The first few meetings I just listened to all their ideas, not wanting to step on any toes. I went home and researched images online, printed some I thought might work and asked if they wanted me to paint them on the panels. At first they laughed, and I was horrified, thinking I had made a mistake, and inwardly kicked myself for speaking up. But then they saw I wasn’t laughing. The chairman asked, “Can you actually paint that?” I said “Yes, I can paint anything you want.” It turns out they were laughing because they thought I was joking, that I could paint something so intricate. They immediately got excited, and wanted to see if I could actually do it. He said “That would be beyond awesome” and pointed to a panel for me to get started. Now I had never painted something so large, my panel was 4 by 8 ft. But I used my same process as usual, and got to work blocking out colors, then slowly shading and transforming until my panel matched my printout. I was vaguely aware of people coming and going, moving and working around me, and even some comments or exclamations of “Wow, look at that – she’s really good!” My daughter came by and would say “That’s my Mom – she’s an artist”

I felt proud, but only a little. I take my talent for granted I guess, it is just a part of me. Just something I can do, not really sure why I can and others can’t.  I have great respect for the other parents helping to paint – I don’t have the typical artist ego, and I don’t want to be in charge. But here’s what happened. They put me in charge. Slowly but surely, design questions were asked to me “The artist”. Ugh. I just want to have fun here and support the troupe like everyone else. So I was taken aback when I found other parents putting themselves at my service. Did I need my brushes rinsed out? Did I want them to block out some color areas for me to add details to later? Could I help them mix the perfect brown? This made me terribly uncomfortable. Didn’t they know I was worthless and that painting was a worthless waste of time? Or wait – Was I wrong? Had my Dad been wrong? Is that voice in my head, leftover from Dad, WRONG? Yes. Yes of course it was. But accepting that made me dizzy. It meant I had to believe I was just not accepted here, but DESIRED here. (Insert image of Lost In Space Robot flailing his arms- “Does Not Compute Will Robinson . . . . Does Not Compute”

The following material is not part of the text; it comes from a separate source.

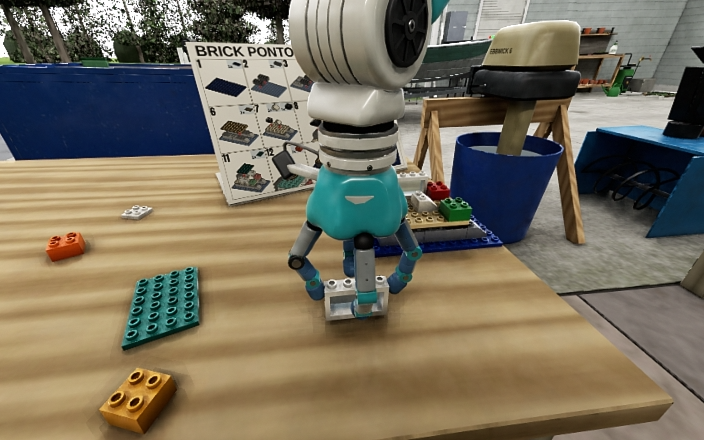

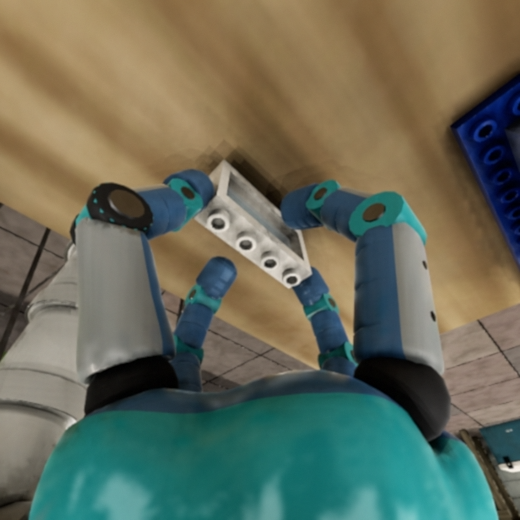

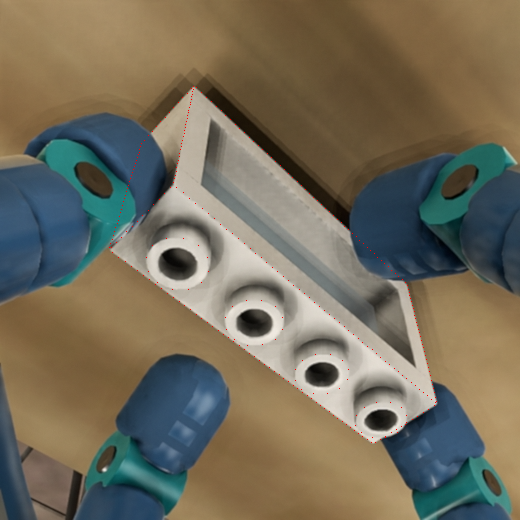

And so I now wear the artist crown. I unintentionally dethroned the previous best painter that no one called an artist. I was afraid she is hurt or jealous, although I invented that, not by anything she did or said.  I still hang on her words more heavily than the others, but I always come to the same conclusion. She didn’t mean anything by it. Any discontentment or negative tone or funny face was more likely because her kids were interrupting her, she was hungry, her Mom was ill, her shoes are too tight, she has gas or any number of reasons NOT having to do with me. I can let my down my guard. These people are not out to hurt or shame me. MOST people are not out to hurt or shame me. Most people are thinking of themselves, and what to make for dinner, if they need a haircut, if they have bad breath, if they paid the water bill and if they have time to go shopping before picking up the kids. They are not thinking of You, so relax, and let odd words slide off you.

Another example: I was talking to the registrar while I paid my fee for my dance class. She was chirping happily and excitedly that her husband was at the pound, picking up a dog for them. She’s younger than I am, and only married a year. A dog was huge for them. She even showed me a picture of the dog. So when I asked her, “Is she already here?” I meant, “Is my dance instructor in the classroom and should I go ahead to my class now?” But she thought I was talking about her dog, and said, “No, not yet, but my Husband might bring her here to visit on their way home.” I realize my question had way too many pronouns, but it just proves how most people are thinking their own thoughts, and not about you at all.